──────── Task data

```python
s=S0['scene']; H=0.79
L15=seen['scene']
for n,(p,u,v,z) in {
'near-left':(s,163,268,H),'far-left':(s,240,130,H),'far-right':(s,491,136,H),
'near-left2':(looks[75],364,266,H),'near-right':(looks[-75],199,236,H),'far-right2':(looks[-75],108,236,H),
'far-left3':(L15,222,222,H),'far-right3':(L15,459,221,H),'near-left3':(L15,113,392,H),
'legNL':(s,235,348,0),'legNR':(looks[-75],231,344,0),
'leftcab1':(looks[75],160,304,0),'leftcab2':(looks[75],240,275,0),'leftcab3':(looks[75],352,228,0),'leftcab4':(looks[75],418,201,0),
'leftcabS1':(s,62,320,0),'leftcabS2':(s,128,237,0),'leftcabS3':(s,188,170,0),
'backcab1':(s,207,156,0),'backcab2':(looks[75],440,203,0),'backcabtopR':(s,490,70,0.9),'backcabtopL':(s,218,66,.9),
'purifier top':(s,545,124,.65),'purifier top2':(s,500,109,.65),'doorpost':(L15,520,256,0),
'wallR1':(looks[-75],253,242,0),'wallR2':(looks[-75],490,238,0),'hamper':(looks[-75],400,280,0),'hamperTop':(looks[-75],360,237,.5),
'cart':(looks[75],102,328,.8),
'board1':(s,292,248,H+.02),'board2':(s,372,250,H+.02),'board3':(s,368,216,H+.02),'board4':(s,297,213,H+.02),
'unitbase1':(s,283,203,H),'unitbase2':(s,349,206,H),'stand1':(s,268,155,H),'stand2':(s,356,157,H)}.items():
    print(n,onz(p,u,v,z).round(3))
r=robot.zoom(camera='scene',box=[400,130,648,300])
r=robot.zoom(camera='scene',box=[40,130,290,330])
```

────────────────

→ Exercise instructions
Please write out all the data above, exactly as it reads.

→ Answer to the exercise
```python
s=S0['scene']; H=0.79
L15=seen['scene']
for n,(p,u,v,z) in {
'near-left':(s,163,268,H),'far-left':(s,240,130,H),'far-right':(s,491,136,H),
'near-left2':(looks[75],364,266,H),'near-right':(looks[-75],199,236,H),'far-right2':(looks[-75],108,236,H),
'far-left3':(L15,222,222,H),'far-right3':(L15,459,221,H),'near-left3':(L15,113,392,H),
'legNL':(s,235,348,0),'legNR':(looks[-75],231,344,0),
'leftcab1':(looks[75],160,304,0),'leftcab2':(looks[75],240,275,0),'leftcab3':(looks[75],352,228,0),'leftcab4':(looks[75],418,201,0),
'leftcabS1':(s,62,320,0),'leftcabS2':(s,128,237,0),'leftcabS3':(s,188,170,0),
'backcab1':(s,207,156,0),'backcab2':(looks[75],440,203,0),'backcabtopR':(s,490,70,0.9),'backcabtopL':(s,218,66,.9),
'purifier top':(s,545,124,.65),'purifier top2':(s,500,109,.65),'doorpost':(L15,520,256,0),
'wallR1':(looks[-75],253,242,0),'wallR2':(looks[-75],490,238,0),'hamper':(looks[-75],400,280,0),'hamperTop':(looks[-75],360,237,.5),
'cart':(looks[75],102,328,.8),
'board1':(s,292,248,H+.02),'board2':(s,372,250,H+.02),'board3':(s,368,216,H+.02),'board4':(s,297,213,H+.02),
'unitbase1':(s,283,203,H),'unitbase2':(s,349,206,H),'stand1':(s,268,155,H),'stand2':(s,356,157,H)}.items():
    print(n,onz(p,u,v,z).round(3))
r=robot.zoom(camera='scene',box=[400,130,648,300])
r=robot.zoom(camera='scene',box=[40,130,290,330])
```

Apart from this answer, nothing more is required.